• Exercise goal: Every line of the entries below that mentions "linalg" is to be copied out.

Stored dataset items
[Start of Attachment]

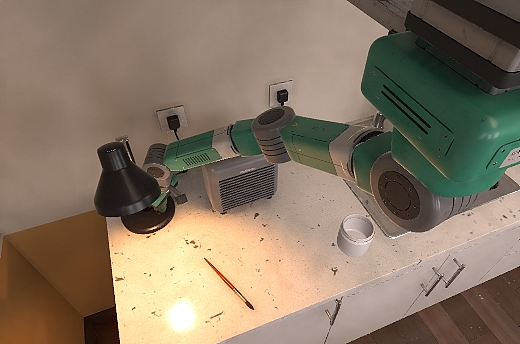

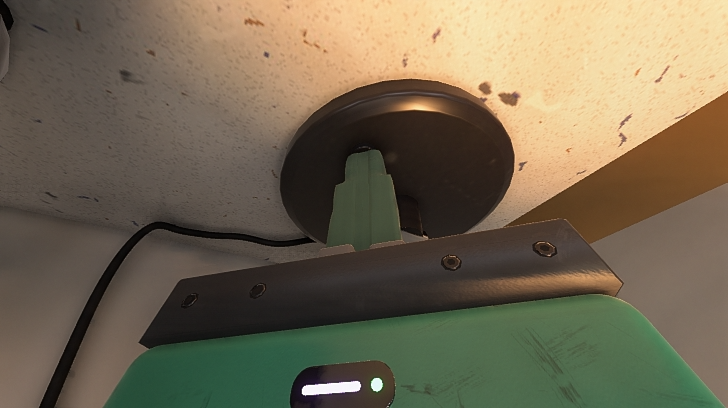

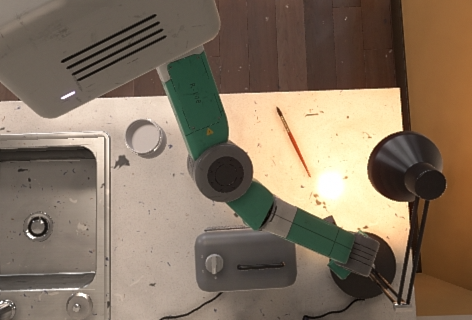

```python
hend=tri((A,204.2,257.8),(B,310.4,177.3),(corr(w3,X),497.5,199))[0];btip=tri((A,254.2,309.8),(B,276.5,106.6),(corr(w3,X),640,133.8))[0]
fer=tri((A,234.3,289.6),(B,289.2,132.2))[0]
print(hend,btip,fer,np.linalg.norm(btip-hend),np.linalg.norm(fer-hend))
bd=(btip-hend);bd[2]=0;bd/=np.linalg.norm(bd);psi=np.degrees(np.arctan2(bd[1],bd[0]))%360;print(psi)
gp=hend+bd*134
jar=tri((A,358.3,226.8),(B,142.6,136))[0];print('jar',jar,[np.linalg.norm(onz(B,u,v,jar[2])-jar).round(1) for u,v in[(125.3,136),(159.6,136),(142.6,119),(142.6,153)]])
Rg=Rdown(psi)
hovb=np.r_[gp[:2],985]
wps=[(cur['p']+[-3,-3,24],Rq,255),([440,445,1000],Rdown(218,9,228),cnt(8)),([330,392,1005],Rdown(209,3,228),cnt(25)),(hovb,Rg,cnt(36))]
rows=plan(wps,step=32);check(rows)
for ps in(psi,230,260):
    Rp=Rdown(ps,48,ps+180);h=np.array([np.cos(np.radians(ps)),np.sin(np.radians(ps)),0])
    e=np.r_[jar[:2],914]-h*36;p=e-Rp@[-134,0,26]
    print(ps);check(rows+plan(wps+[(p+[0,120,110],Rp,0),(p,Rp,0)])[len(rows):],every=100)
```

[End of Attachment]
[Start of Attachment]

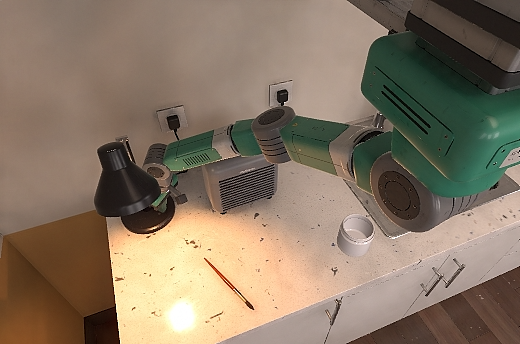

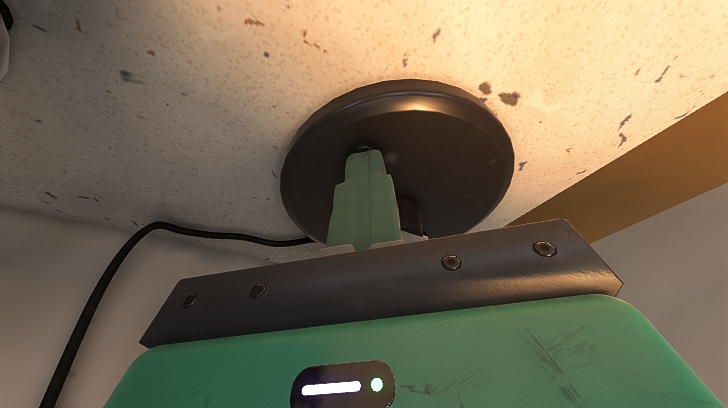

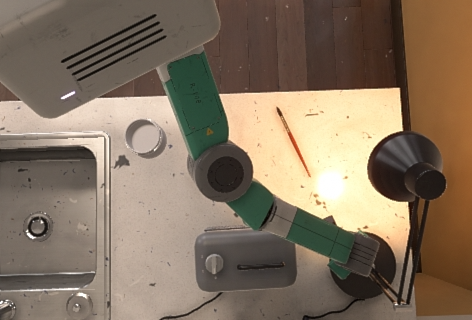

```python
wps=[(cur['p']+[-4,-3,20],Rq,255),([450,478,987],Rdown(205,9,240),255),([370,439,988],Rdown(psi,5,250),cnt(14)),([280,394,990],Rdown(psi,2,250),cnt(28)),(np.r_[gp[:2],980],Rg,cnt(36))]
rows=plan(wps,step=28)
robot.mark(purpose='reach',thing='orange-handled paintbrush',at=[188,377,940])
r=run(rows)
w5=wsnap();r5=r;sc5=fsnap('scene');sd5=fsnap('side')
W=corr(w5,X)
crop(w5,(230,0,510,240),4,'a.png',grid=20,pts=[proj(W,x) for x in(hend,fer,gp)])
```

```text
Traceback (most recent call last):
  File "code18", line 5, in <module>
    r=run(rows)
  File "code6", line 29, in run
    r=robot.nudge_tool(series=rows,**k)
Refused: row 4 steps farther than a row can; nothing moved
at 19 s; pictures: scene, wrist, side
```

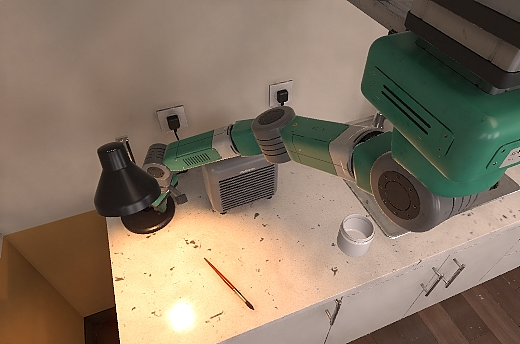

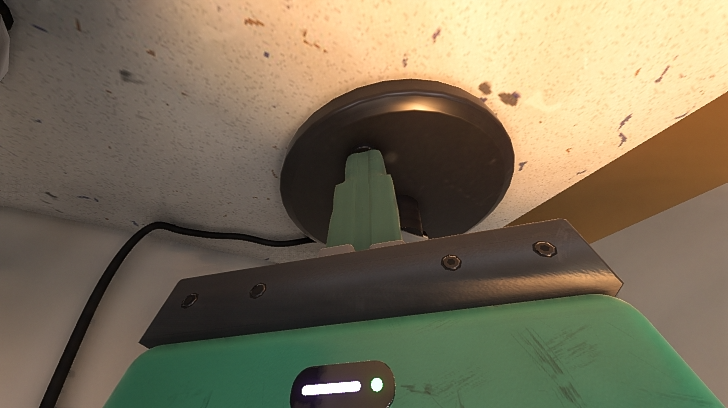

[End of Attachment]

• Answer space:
print(hend,btip,fer,np.linalg.norm(btip-hend),np.linalg.norm(fer-hend))
bd=(btip-hend);bd[2]=0;bd/=np.linalg.norm(bd);psi=np.degrees(np.arctan2(bd[1],bd[0]))%360;print(psi)
jar=tri((A,358.3,226.8),(B,142.6,136))[0];print('jar',jar,[np.linalg.norm(onz(B,u,v,jar[2])-jar).round(1) for u,v in[(125.3,136),(159.6,136),(142.6,119),(142.6,153)]])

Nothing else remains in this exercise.